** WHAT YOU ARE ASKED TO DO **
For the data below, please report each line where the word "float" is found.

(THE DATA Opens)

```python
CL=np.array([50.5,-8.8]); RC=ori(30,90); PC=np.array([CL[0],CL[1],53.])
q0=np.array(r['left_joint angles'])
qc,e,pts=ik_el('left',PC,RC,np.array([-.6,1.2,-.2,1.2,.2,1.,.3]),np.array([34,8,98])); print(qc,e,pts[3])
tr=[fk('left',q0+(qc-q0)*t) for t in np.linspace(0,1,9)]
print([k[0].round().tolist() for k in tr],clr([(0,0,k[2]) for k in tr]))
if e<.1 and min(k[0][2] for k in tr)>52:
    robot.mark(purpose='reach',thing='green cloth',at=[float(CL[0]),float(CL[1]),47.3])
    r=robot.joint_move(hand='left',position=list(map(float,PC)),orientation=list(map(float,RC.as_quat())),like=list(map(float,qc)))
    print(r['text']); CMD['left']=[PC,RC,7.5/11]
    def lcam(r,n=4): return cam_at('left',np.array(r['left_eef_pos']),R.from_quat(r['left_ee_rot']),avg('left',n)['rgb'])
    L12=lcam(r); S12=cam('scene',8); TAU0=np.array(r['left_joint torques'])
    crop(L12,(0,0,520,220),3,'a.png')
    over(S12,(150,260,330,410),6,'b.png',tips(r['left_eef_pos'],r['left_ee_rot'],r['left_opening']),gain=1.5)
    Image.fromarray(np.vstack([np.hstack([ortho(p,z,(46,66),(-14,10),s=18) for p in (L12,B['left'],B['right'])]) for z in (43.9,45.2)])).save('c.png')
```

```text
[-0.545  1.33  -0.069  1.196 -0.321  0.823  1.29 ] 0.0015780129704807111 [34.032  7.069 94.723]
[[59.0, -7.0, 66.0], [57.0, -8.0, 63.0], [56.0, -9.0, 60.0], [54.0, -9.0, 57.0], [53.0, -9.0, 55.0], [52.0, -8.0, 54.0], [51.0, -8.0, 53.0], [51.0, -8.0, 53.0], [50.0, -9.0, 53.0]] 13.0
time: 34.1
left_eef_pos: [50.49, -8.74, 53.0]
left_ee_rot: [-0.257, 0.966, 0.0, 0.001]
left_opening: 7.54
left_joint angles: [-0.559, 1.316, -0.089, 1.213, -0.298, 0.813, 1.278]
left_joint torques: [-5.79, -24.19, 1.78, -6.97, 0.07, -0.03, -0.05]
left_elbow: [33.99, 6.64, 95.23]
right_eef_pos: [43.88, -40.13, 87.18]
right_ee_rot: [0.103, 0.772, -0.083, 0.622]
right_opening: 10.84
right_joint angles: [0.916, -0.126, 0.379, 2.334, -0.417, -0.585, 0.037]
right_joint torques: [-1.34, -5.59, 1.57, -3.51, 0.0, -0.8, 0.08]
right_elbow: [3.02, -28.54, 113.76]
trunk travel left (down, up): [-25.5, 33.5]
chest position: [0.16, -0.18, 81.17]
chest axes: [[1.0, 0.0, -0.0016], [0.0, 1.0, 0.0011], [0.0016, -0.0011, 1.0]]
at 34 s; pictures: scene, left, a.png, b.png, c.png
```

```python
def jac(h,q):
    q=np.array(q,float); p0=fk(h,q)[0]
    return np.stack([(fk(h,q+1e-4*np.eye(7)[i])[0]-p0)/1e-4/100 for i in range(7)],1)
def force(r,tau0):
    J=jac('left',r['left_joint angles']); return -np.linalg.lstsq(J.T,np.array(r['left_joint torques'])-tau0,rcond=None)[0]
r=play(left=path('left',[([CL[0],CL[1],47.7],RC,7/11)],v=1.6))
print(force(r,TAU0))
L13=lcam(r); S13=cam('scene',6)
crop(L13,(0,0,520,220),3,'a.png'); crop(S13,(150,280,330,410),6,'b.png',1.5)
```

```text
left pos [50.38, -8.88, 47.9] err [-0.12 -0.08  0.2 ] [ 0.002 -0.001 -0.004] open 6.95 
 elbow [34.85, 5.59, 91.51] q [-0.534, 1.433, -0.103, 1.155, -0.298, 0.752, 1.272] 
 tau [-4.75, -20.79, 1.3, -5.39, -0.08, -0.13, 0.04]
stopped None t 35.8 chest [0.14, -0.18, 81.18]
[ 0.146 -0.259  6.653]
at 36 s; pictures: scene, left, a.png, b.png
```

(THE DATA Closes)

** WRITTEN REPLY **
    robot.mark(purpose='reach',thing='green cloth',at=[float(CL[0]),float(CL[1]),47.3])
    r=robot.joint_move(hand='left',position=list(map(float,PC)),orientation=list(map(float,RC.as_quat())),like=list(map(float,qc)))
    q=np.array(q,float); p0=fk(h,q)[0]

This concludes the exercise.